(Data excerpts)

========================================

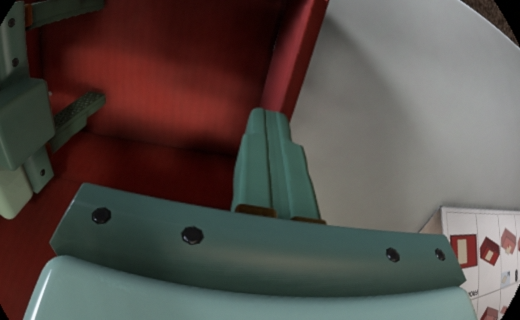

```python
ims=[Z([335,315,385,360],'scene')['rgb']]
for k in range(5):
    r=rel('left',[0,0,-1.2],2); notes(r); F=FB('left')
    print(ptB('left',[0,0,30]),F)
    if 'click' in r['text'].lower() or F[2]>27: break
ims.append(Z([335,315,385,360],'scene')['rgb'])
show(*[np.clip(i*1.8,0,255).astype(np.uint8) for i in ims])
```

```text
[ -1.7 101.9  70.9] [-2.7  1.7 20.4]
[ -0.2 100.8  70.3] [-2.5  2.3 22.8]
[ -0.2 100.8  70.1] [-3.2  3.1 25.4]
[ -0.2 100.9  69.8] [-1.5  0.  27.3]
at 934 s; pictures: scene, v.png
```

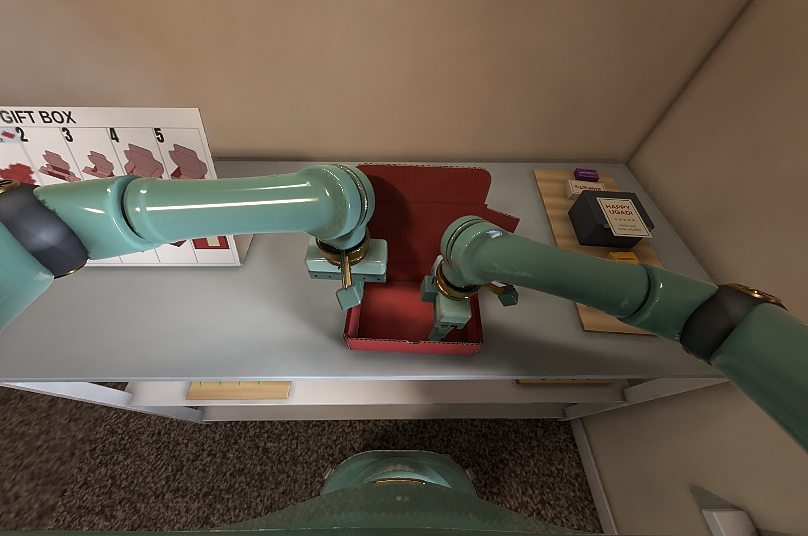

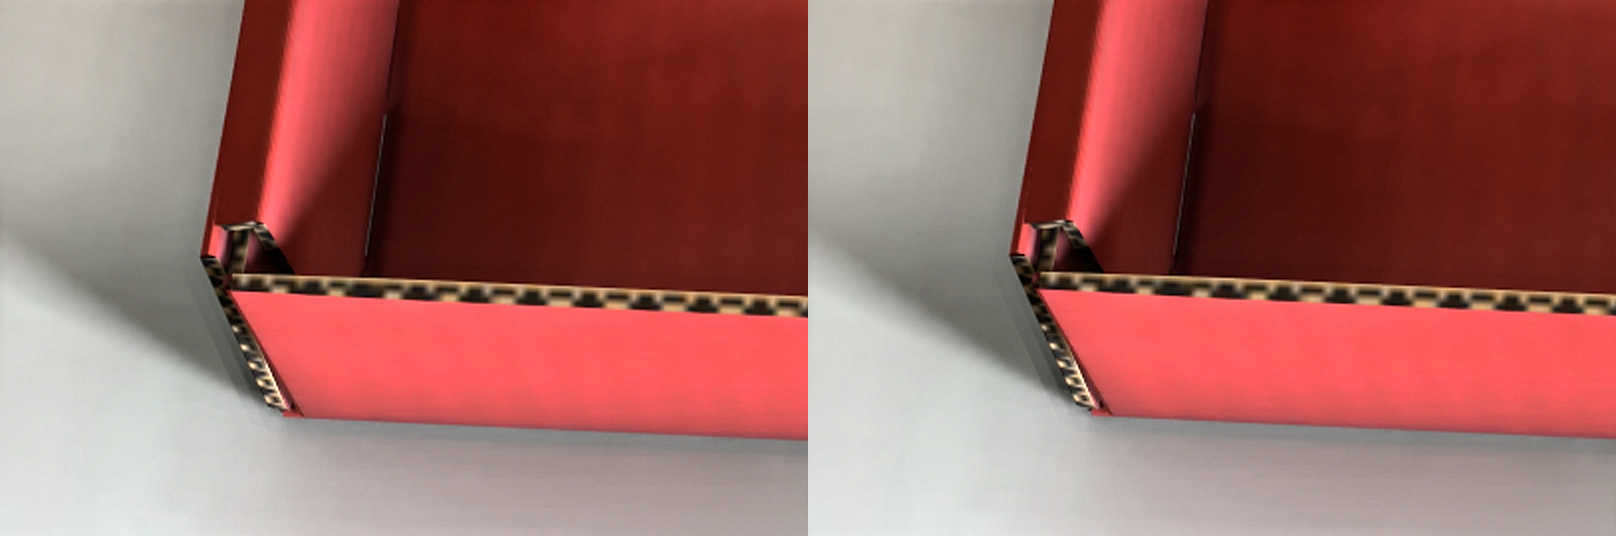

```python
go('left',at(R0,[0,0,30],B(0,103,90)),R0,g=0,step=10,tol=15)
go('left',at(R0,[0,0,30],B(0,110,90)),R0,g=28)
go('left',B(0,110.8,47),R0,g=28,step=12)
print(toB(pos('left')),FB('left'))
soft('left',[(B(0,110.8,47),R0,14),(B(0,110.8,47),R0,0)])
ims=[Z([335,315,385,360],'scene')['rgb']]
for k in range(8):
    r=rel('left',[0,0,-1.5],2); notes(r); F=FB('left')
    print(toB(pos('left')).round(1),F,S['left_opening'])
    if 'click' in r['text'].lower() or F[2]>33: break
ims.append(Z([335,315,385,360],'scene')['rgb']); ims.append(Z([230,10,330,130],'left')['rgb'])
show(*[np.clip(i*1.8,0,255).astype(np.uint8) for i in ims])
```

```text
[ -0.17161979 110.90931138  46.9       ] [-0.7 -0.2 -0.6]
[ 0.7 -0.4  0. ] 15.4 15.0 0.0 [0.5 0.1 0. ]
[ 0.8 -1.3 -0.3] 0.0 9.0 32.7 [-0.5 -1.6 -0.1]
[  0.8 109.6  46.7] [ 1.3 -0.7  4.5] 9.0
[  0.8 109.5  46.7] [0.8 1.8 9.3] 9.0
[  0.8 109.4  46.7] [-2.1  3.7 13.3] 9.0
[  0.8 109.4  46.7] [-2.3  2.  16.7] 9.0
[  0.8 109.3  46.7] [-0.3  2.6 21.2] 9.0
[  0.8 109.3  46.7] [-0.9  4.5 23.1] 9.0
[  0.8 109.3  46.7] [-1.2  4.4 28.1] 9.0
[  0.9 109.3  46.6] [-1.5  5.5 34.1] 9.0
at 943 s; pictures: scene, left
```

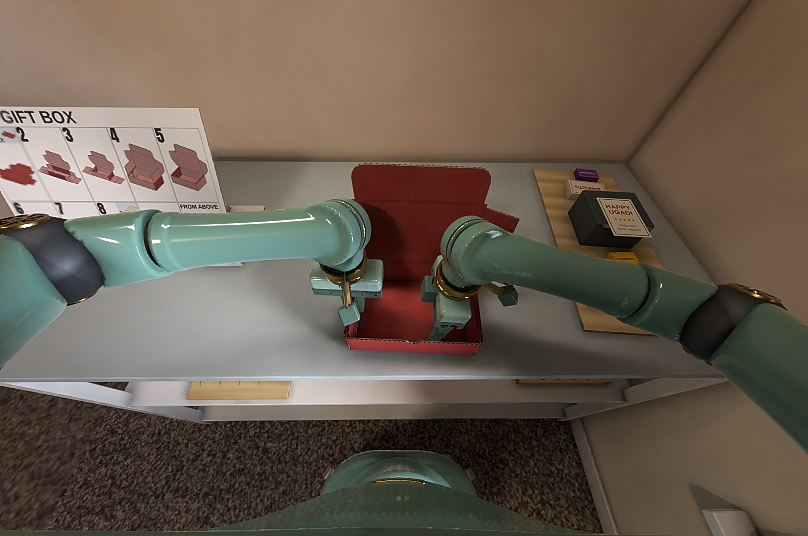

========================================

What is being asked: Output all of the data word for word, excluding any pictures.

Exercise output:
```python
ims=[Z([335,315,385,360],'scene')['rgb']]
for k in range(5):
    r=rel('left',[0,0,-1.2],2); notes(r); F=FB('left')
    print(ptB('left',[0,0,30]),F)
    if 'click' in r['text'].lower() or F[2]>27: break
ims.append(Z([335,315,385,360],'scene')['rgb'])
show(*[np.clip(i*1.8,0,255).astype(np.uint8) for i in ims])
```

```text
[ -1.7 101.9  70.9] [-2.7  1.7 20.4]
[ -0.2 100.8  70.3] [-2.5  2.3 22.8]
[ -0.2 100.8  70.1] [-3.2  3.1 25.4]
[ -0.2 100.9  69.8] [-1.5  0.  27.3]
at 934 s; pictures: scene, v.png
```



```python
go('left',at(R0,[0,0,30],B(0,103,90)),R0,g=0,step=10,tol=15)
go('left',at(R0,[0,0,30],B(0,110,90)),R0,g=28)
go('left',B(0,110.8,47),R0,g=28,step=12)
print(toB(pos('left')),FB('left'))
soft('left',[(B(0,110.8,47),R0,14),(B(0,110.8,47),R0,0)])
ims=[Z([335,315,385,360],'scene')['rgb']]
for k in range(8):
    r=rel('left',[0,0,-1.5],2); notes(r); F=FB('left')
    print(toB(pos('left')).round(1),F,S['left_opening'])
    if 'click' in r['text'].lower() or F[2]>33: break
ims.append(Z([335,315,385,360],'scene')['rgb']); ims.append(Z([230,10,330,130],'left')['rgb'])
show(*[np.clip(i*1.8,0,255).astype(np.uint8) for i in ims])
```

```text
[ -0.17161979 110.90931138  46.9       ] [-0.7 -0.2 -0.6]
[ 0.7 -0.4  0. ] 15.4 15.0 0.0 [0.5 0.1 0. ]
[ 0.8 -1.3 -0.3] 0.0 9.0 32.7 [-0.5 -1.6 -0.1]
[  0.8 109.6  46.7] [ 1.3 -0.7  4.5] 9.0
[  0.8 109.5  46.7] [0.8 1.8 9.3] 9.0
[  0.8 109.4  46.7] [-2.1  3.7 13.3] 9.0
[  0.8 109.4  46.7] [-2.3  2.  16.7] 9.0
[  0.8 109.3  46.7] [-0.3  2.6 21.2] 9.0
[  0.8 109.3  46.7] [-0.9  4.5 23.1] 9.0
[  0.8 109.3  46.7] [-1.2  4.4 28.1] 9.0
[  0.9 109.3  46.6] [-1.5  5.5 34.1] 9.0
at 943 s; pictures: scene, left
```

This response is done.